For Shanghai Pharma, trading at HK 13.42, we got the following targets:
-Morgan Stanley PT 20.8
-Credit Suisse PT 20
-Goldman sachs PT 16.6.
So they do not think it is going really that bad.
We can also look at the historical PEs versus now (KGW in black) and we see a derating since 2017, when it was normally around 12-14. For me it is worth 20 due to the growth and quality.
We can also see the Green (profit per share), Blue (revenue), and Red (dividend) shooting up while the multiple contracts. (Yes I got the habit of using a German website to look at historical metrics - Sorry)
Competition
The main competitor is Sinopharm, which is purely a distributor. It is a bit bigger than Shanghai Pharma. It trades at almost equal valuation and has a similar growth history and chart. I checked in the annual report 2020 if there was a financial explanation of the impact of volume-based procurement, but there is not.
The sector is just hated.
I bought Shanghai Pharma and not Sinopharm because it is more diversified with the Pharma and Tech segments. Buying Sinopharm in addition is also an option.
Conclusion
The business is growing and defensive
Very diversified
The management is not fully aligned with us. Further dilution would be annoying.
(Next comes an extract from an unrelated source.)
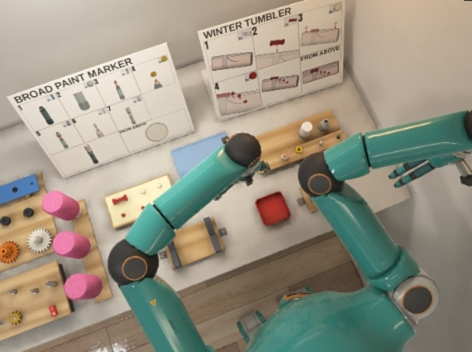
The analysts are positive on the stock. With their local knowledge they would have been negative if they saw some really bad future for the company.
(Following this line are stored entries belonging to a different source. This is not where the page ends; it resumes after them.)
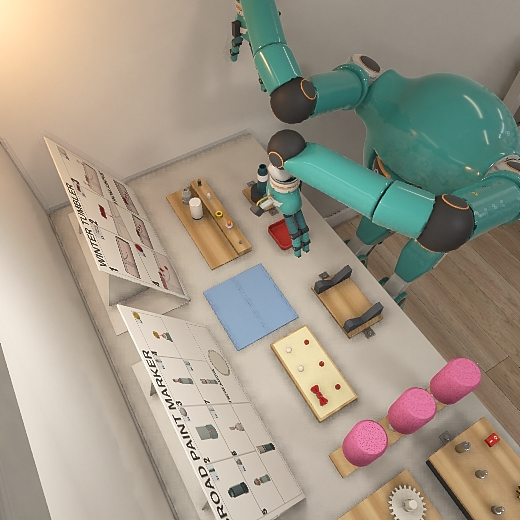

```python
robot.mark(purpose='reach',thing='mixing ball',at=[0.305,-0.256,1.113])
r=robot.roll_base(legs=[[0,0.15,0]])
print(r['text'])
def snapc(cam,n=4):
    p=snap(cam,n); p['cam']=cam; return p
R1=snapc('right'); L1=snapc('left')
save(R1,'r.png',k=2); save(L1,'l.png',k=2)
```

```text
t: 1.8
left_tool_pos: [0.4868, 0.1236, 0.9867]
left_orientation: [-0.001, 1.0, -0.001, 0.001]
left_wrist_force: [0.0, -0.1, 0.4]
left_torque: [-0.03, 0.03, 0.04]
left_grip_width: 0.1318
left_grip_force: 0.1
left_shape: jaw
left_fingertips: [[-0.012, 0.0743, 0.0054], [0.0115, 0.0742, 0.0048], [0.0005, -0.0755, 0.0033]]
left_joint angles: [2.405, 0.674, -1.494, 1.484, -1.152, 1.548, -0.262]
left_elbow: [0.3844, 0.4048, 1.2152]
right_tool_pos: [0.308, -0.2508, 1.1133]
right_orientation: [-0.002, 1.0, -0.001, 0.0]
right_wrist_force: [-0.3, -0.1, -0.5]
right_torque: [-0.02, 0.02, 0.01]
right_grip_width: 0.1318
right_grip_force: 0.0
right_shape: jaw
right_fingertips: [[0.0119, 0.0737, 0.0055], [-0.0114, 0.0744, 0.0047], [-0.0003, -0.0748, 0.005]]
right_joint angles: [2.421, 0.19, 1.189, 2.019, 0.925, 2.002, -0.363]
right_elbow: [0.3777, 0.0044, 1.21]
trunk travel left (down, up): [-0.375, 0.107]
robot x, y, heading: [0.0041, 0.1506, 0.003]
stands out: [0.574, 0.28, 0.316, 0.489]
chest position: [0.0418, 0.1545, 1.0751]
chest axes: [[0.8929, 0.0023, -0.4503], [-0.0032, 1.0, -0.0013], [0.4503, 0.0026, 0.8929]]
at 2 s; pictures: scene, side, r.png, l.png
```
The company is cheap not because of a price crash but because of the price moving sideways while the business grows. This is the best set up for a value stock because it means that the market did not see a giant risk, but just got bored of it.
The price regulation is a negative, but on a positive side we got new patented innovative drugs in trials, imported drugs, distribution services, Traditional Chinese Medecine, the Cloud/IT segment, and associates and JVs (14% of operating profit). I like what they are doing with antibodies and cell therapies, where they will probably become a Chinese leader after completion of the industrial park.
My goal is to detect and take action on opportunities based on risk reward, not to know everything, and I do not hesitate to place small bets. I own a very small position, from a quantitative basis, small enough that doing all this analysis was overkill, but I understand the company way better now and would be comfortable with increasing the position to 3-4% if funds are available.
Disclaimer: This is not a recommendation to buy the company but solely my own rationale. Conduct your own analysis before buying a stock.
Our flywheel has been on the same track with the times and has been rotating for several springs and autumns. The times will be our most powerful gas pedal.